My mentor drilled into us Anyone can sell a car it takes a special person (modified here)
to deliver it.Listen from the git-go....The goal is to deliver the car...start with that in mind..
Listen to the words ..watch what the guest is doing..it is no accident that they look at what
you may think is too much vehicle...follow the signals..
Get close to the back end department...
Comment by Chris Hanson on September 29, 2009 at 11:18am
So here's what I did like clockwork.....when I was showing the vehicle, I would "plant the seed" like Roger mentioned.

Either when they asked about what type of warranty it came with or when I brought up what kind of warranty it came with.....

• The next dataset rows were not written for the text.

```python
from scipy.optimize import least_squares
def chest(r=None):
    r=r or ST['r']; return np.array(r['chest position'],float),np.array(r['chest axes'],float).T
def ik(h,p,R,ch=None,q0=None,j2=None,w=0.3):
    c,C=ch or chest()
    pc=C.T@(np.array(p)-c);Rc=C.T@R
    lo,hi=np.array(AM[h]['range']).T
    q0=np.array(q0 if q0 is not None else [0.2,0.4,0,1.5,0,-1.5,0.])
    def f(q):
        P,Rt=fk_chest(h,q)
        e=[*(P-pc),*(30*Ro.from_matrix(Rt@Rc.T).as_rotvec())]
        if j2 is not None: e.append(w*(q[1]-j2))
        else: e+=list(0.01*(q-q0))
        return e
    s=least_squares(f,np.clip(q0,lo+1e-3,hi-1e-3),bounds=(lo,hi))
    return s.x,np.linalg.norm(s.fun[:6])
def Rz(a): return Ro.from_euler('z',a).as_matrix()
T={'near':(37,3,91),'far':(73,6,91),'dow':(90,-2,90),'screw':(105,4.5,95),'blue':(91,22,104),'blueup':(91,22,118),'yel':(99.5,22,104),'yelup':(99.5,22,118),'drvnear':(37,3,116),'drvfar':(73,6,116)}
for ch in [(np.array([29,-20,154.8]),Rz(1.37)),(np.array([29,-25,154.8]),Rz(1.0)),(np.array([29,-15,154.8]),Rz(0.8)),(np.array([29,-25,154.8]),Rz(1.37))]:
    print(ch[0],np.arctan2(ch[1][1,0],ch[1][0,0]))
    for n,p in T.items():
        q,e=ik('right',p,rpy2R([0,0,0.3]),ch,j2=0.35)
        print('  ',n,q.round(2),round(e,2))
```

This vehicle comes with a 3/36....and 5/50 powertrain. So here's what I did with my car....Since it already has a powertrain warranty, I upgraded it to cover a bunch of other items but the cost to upgrade was lot less because it already had the 5/50 on it. Works out great, I end up with a warranty that covers, this, that, etc, etc.

I talked about a few other things as well, when my wife drives the car, goes on a trip, etc.

So when they ask "how much is that" which they always do...I say, here's what I'll do for you, I'll get the info and pricing on the same one I put on my car for you.

Then when I bring the customer to finance, I say, Hey Mr F&I Guy, Mr and Mrs Smith are interested in upgrading their warranty. Can you please show them the same warranty I have on my car?

This is what my F&I guy and I did which worked AWESOME for us. I was the only salesperson who would do this 100% percent of the time and it payed off big time. Since I was the top salesperson, year in and year out, this made for some good extra F&I money for me and of course was huge for my F&I guys paycheck.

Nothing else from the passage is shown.